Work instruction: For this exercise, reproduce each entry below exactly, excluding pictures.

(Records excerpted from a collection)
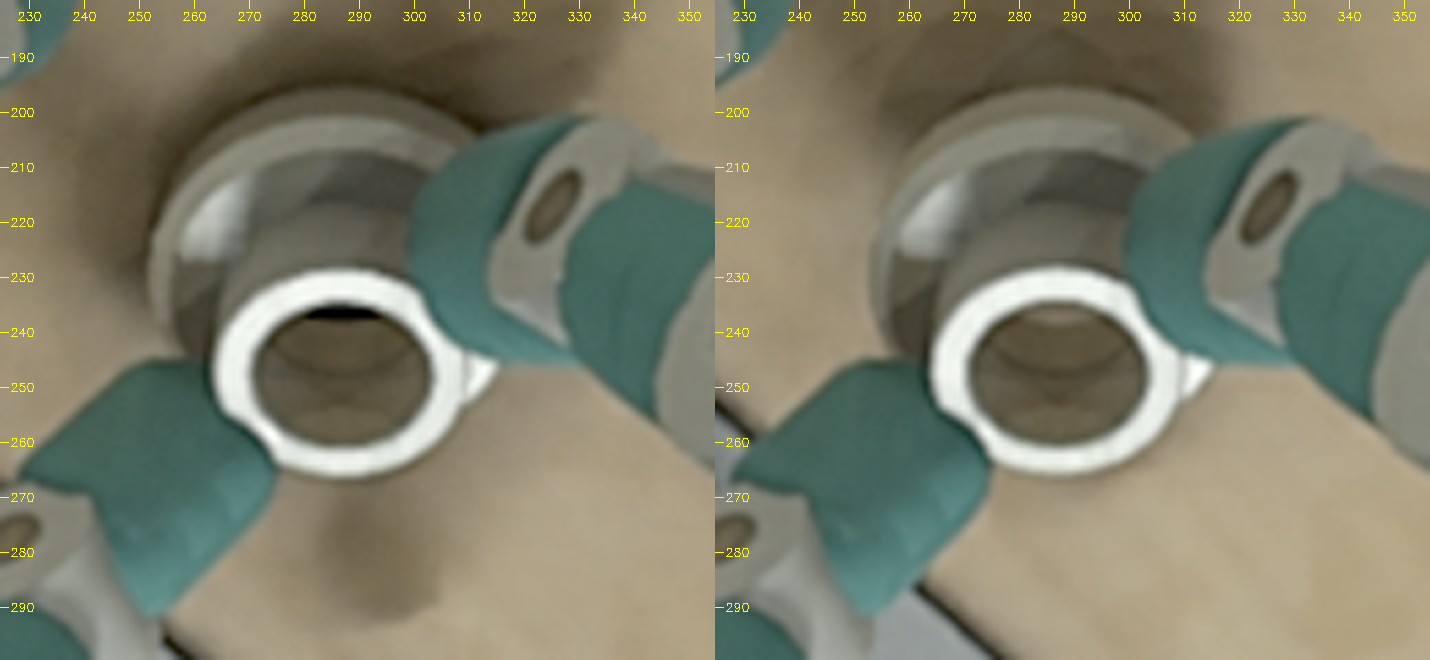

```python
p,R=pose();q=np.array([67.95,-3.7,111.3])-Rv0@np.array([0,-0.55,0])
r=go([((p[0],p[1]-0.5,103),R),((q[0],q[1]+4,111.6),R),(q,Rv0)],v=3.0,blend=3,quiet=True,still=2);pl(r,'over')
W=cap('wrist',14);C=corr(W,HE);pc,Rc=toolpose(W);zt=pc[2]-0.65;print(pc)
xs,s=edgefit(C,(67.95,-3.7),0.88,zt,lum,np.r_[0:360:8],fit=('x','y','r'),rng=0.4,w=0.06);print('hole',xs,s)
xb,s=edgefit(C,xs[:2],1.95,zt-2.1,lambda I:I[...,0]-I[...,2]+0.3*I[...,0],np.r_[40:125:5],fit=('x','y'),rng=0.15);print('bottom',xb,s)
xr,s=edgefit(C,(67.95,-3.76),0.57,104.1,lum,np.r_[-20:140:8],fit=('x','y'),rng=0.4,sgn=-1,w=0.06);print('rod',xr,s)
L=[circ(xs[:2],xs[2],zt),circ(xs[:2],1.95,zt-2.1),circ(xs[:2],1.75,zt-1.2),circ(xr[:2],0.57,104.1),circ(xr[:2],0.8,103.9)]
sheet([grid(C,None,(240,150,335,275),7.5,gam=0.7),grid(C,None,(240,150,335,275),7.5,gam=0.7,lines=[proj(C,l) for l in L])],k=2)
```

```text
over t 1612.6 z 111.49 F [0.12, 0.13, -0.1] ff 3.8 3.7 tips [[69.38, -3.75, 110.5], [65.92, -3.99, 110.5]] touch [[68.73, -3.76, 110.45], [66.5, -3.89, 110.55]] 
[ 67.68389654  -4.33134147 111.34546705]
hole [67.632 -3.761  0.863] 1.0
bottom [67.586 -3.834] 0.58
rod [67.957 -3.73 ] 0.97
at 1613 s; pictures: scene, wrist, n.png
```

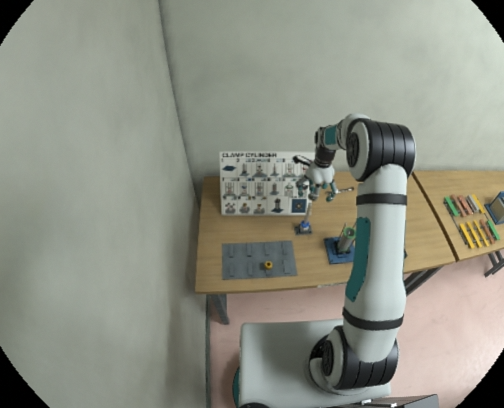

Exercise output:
```python
p,R=pose();q=np.array([67.95,-3.7,111.3])-Rv0@np.array([0,-0.55,0])
r=go([((p[0],p[1]-0.5,103),R),((q[0],q[1]+4,111.6),R),(q,Rv0)],v=3.0,blend=3,quiet=True,still=2);pl(r,'over')
W=cap('wrist',14);C=corr(W,HE);pc,Rc=toolpose(W);zt=pc[2]-0.65;print(pc)
xs,s=edgefit(C,(67.95,-3.7),0.88,zt,lum,np.r_[0:360:8],fit=('x','y','r'),rng=0.4,w=0.06);print('hole',xs,s)
xb,s=edgefit(C,xs[:2],1.95,zt-2.1,lambda I:I[...,0]-I[...,2]+0.3*I[...,0],np.r_[40:125:5],fit=('x','y'),rng=0.15);print('bottom',xb,s)
xr,s=edgefit(C,(67.95,-3.76),0.57,104.1,lum,np.r_[-20:140:8],fit=('x','y'),rng=0.4,sgn=-1,w=0.06);print('rod',xr,s)
L=[circ(xs[:2],xs[2],zt),circ(xs[:2],1.95,zt-2.1),circ(xs[:2],1.75,zt-1.2),circ(xr[:2],0.57,104.1),circ(xr[:2],0.8,103.9)]
sheet([grid(C,None,(240,150,335,275),7.5,gam=0.7),grid(C,None,(240,150,335,275),7.5,gam=0.7,lines=[proj(C,l) for l in L])],k=2)
```

```text
over t 1612.6 z 111.49 F [0.12, 0.13, -0.1] ff 3.8 3.7 tips [[69.38, -3.75, 110.5], [65.92, -3.99, 110.5]] touch [[68.73, -3.76, 110.45], [66.5, -3.89, 110.55]] 
[ 67.68389654  -4.33134147 111.34546705]
hole [67.632 -3.761  0.863] 1.0
bottom [67.586 -3.834] 0.58
rod [67.957 -3.73 ] 0.97
at 1613 s; pictures: scene, wrist, n.png
```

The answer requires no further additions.